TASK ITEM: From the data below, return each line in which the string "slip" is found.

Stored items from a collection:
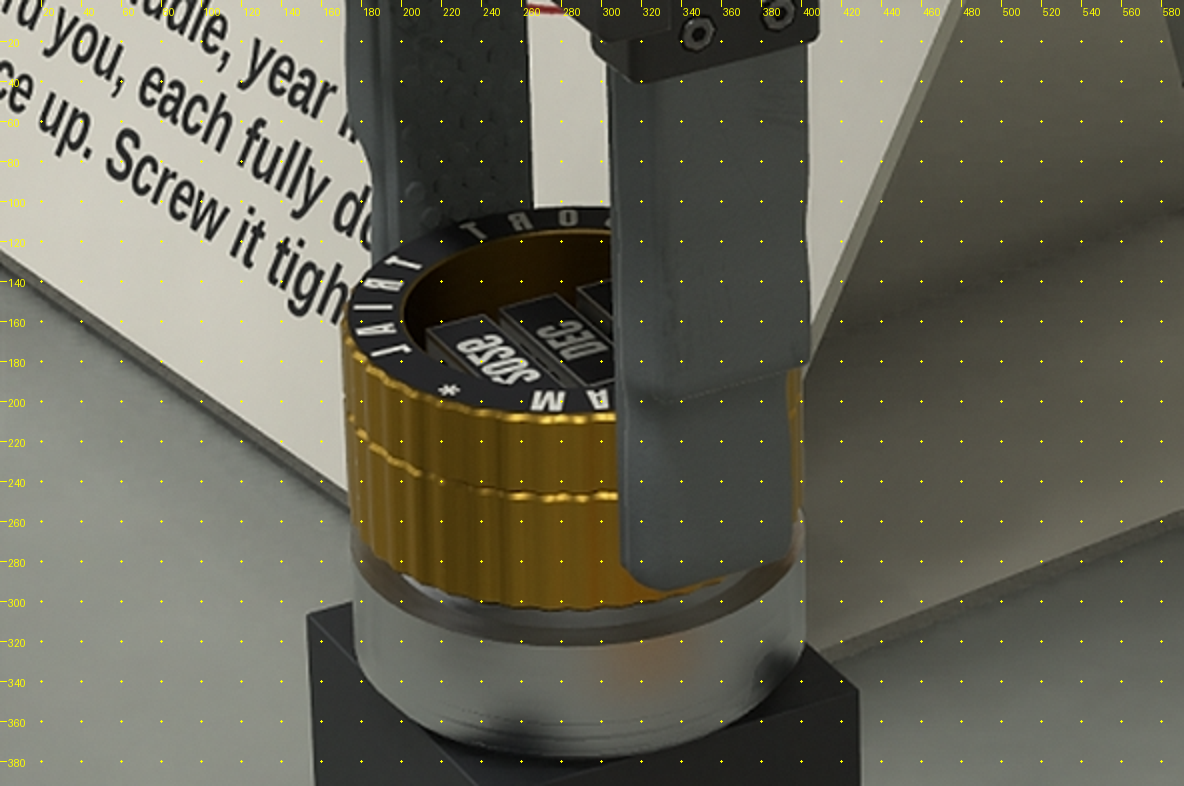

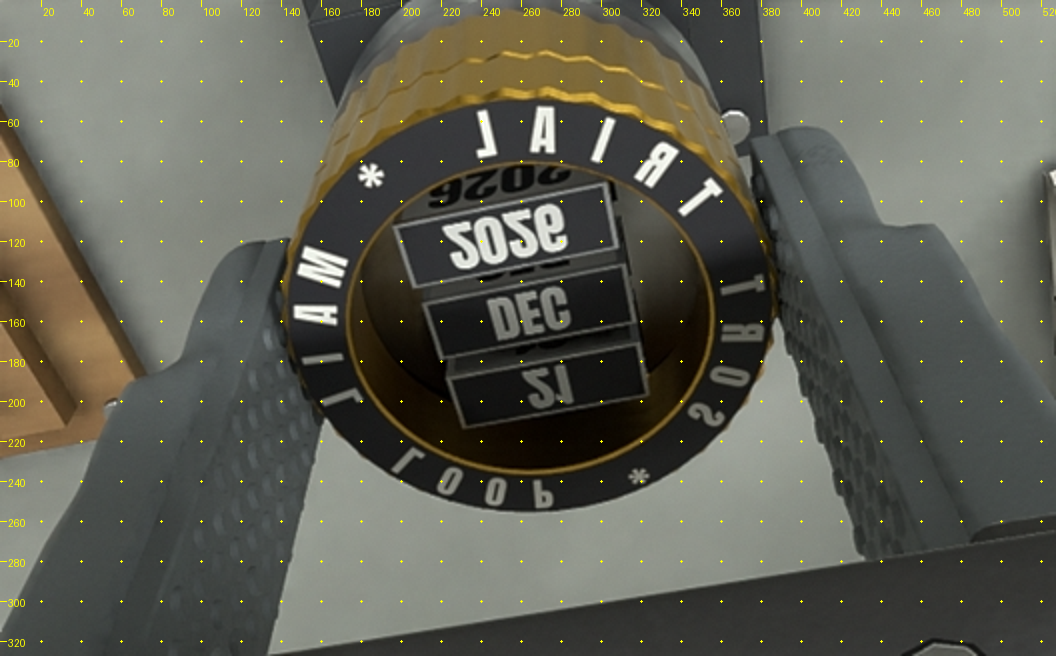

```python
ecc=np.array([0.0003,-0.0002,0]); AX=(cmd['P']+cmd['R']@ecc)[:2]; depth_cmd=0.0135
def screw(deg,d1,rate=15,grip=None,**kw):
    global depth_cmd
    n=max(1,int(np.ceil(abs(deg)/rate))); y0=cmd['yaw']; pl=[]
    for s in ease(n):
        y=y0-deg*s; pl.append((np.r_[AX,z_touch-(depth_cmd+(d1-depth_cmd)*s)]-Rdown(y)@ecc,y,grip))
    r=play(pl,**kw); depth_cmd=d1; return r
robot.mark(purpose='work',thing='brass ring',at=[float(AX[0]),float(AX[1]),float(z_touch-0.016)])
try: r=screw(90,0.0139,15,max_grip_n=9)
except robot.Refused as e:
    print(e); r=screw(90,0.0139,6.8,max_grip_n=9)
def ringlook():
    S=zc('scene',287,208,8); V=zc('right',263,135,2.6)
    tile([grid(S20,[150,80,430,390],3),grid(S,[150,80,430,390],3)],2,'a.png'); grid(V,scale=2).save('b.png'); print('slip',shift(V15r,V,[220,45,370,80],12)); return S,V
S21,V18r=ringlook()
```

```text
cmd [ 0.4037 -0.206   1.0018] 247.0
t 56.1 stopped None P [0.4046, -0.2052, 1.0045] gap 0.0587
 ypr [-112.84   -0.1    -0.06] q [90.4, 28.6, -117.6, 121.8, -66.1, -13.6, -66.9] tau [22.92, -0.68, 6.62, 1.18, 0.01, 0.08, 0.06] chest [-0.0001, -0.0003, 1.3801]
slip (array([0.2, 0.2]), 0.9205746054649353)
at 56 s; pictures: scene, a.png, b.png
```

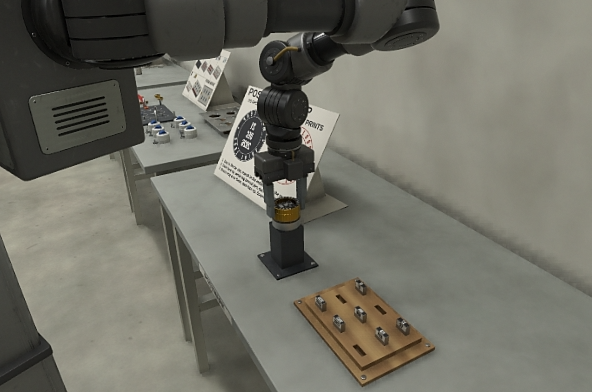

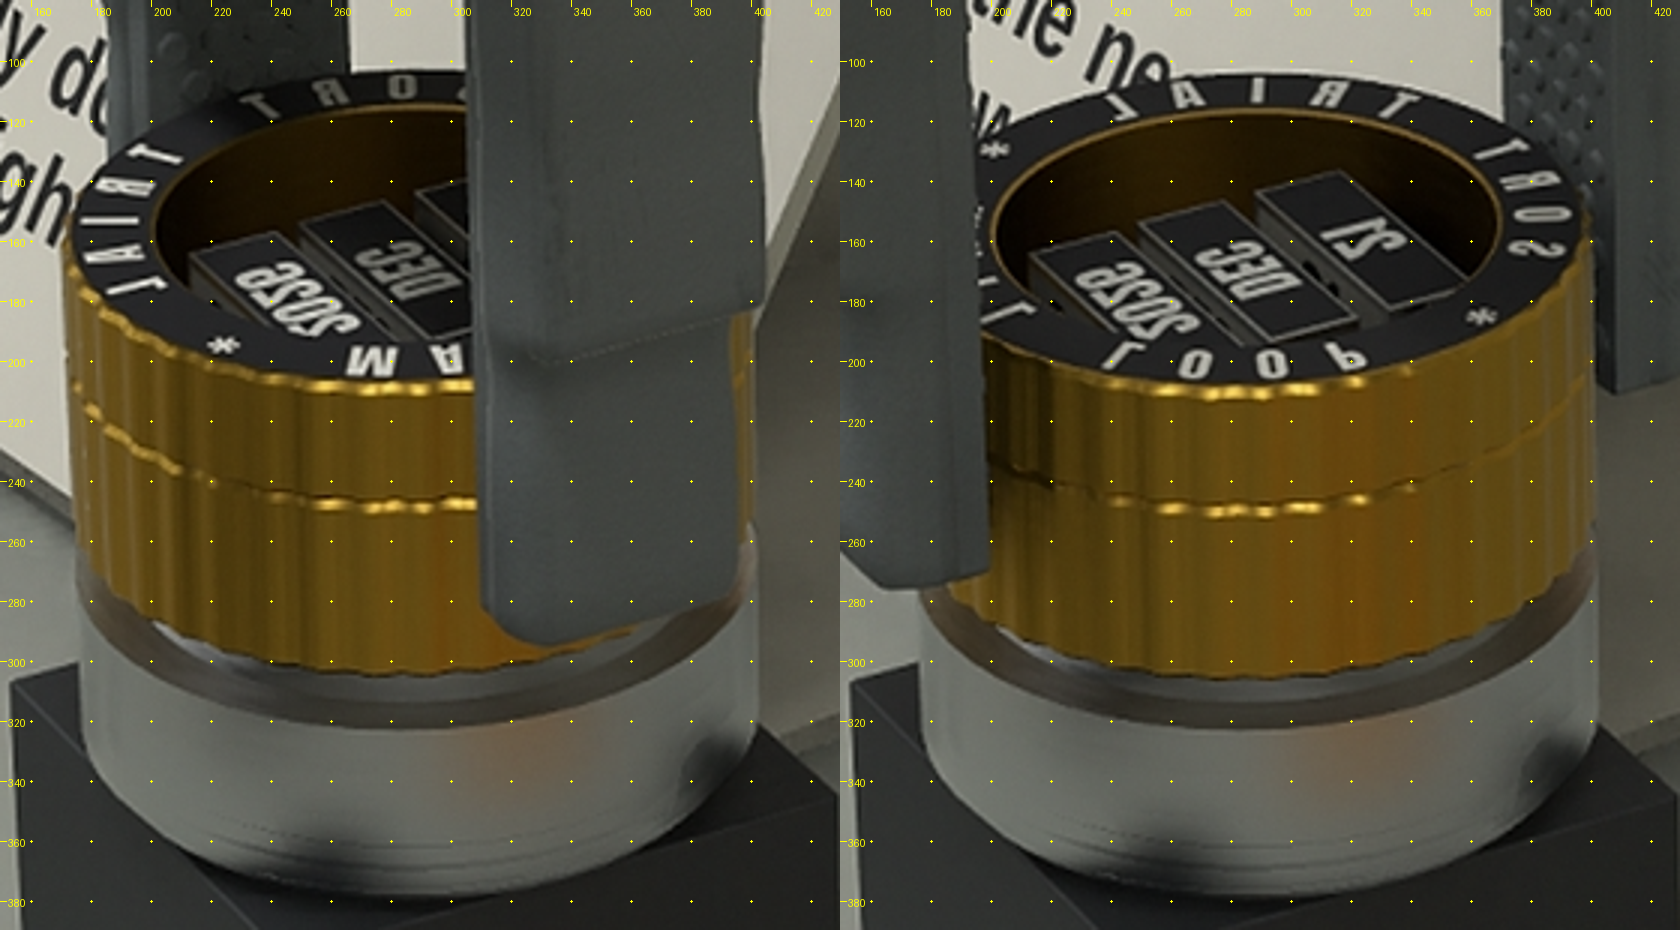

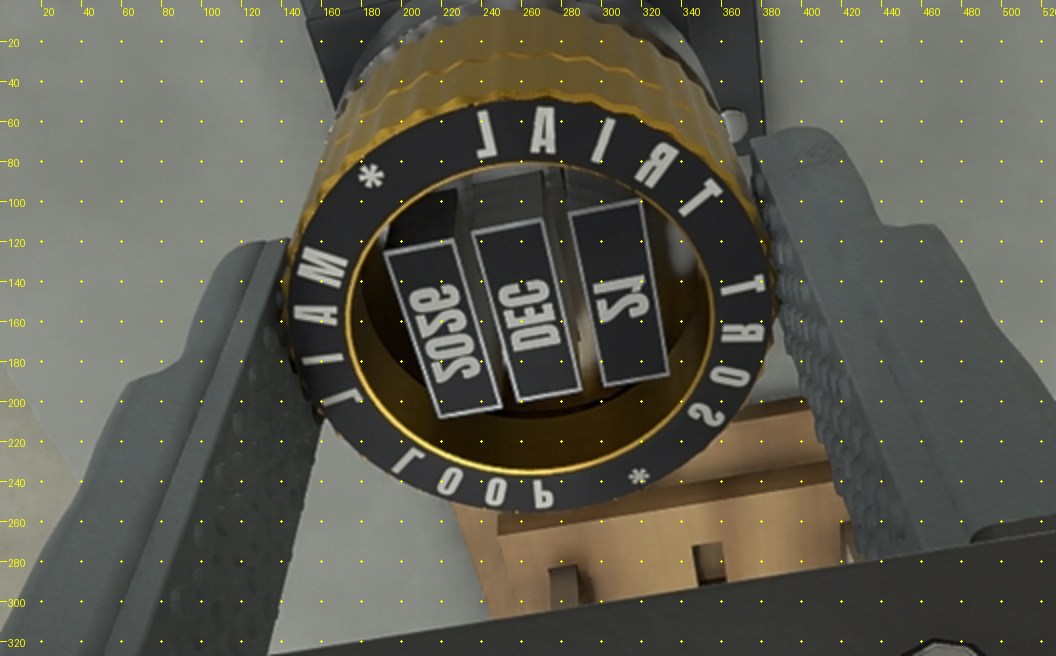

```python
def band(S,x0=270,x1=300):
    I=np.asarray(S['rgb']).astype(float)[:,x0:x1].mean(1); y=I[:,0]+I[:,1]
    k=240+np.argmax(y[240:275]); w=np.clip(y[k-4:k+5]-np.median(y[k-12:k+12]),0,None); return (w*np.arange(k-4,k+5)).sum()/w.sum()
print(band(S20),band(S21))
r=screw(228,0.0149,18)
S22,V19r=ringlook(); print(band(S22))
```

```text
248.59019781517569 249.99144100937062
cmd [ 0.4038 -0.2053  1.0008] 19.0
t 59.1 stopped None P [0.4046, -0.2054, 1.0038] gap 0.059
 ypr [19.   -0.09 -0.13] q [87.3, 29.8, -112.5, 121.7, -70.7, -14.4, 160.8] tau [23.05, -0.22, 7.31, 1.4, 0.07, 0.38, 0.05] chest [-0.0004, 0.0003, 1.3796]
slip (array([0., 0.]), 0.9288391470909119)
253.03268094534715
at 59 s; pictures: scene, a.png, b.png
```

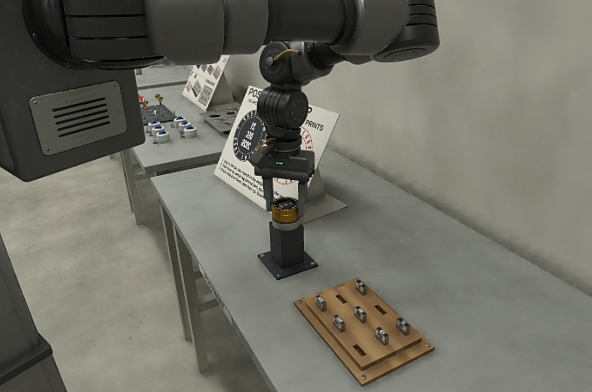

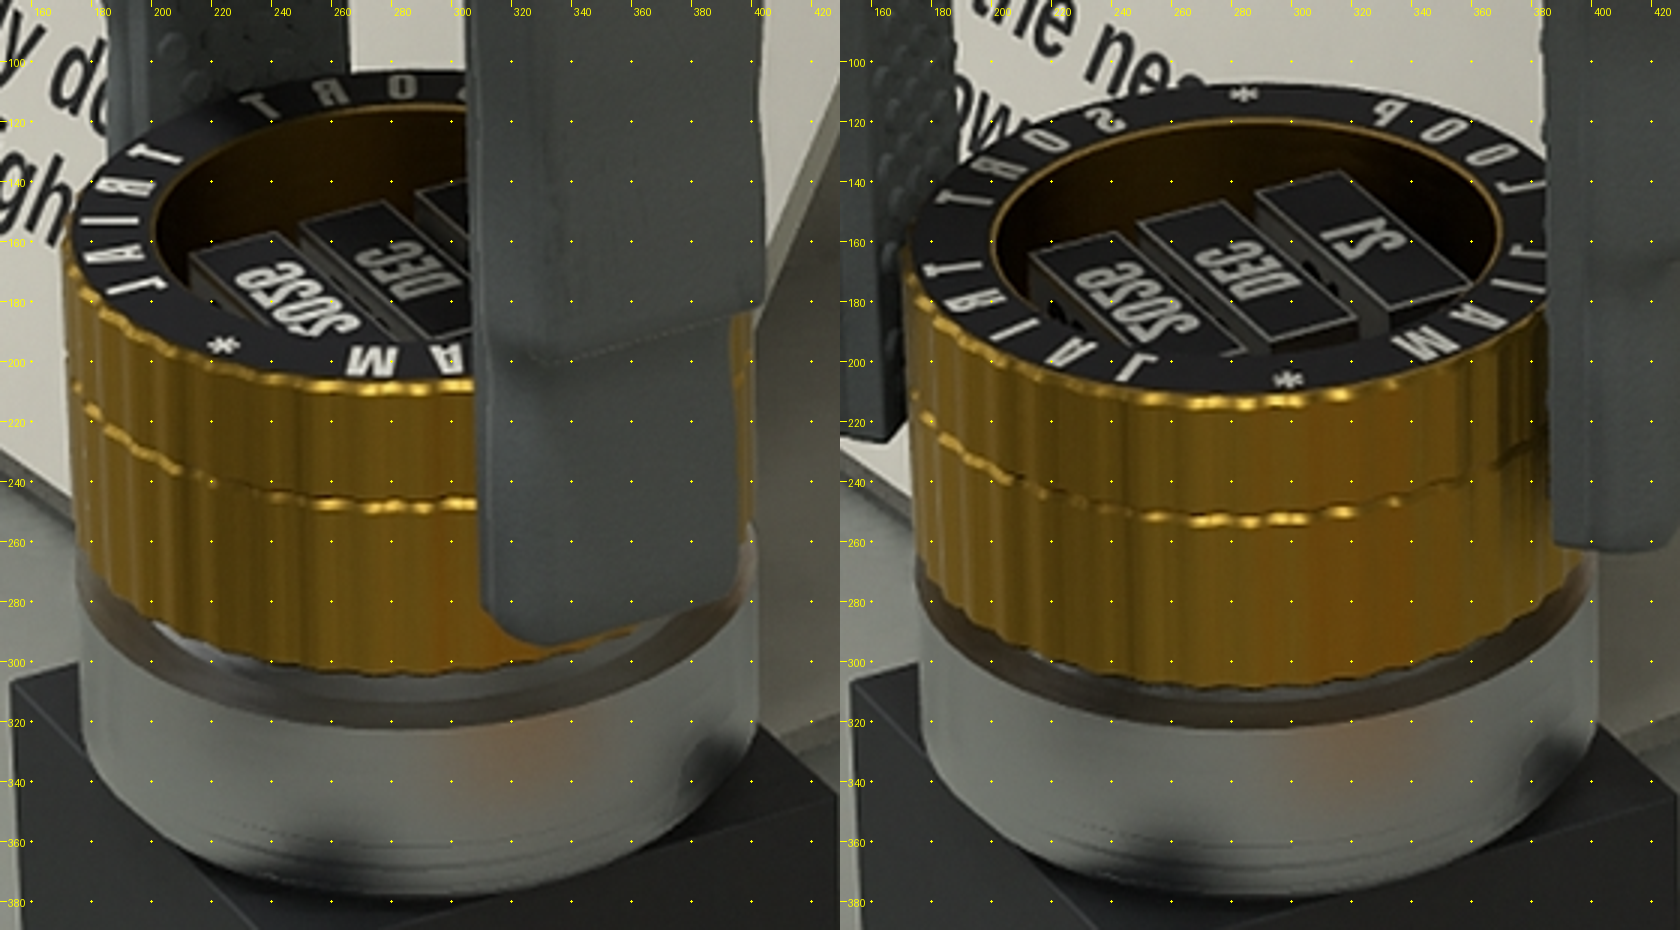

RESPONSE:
    tile([grid(S20,[150,80,430,390],3),grid(S,[150,80,430,390],3)],2,'a.png'); grid(V,scale=2).save('b.png'); print('slip',shift(V15r,V,[220,45,370,80],12)); return S,V
slip (array([0.2, 0.2]), 0.9205746054649353)
slip (array([0., 0.]), 0.9288391470909119)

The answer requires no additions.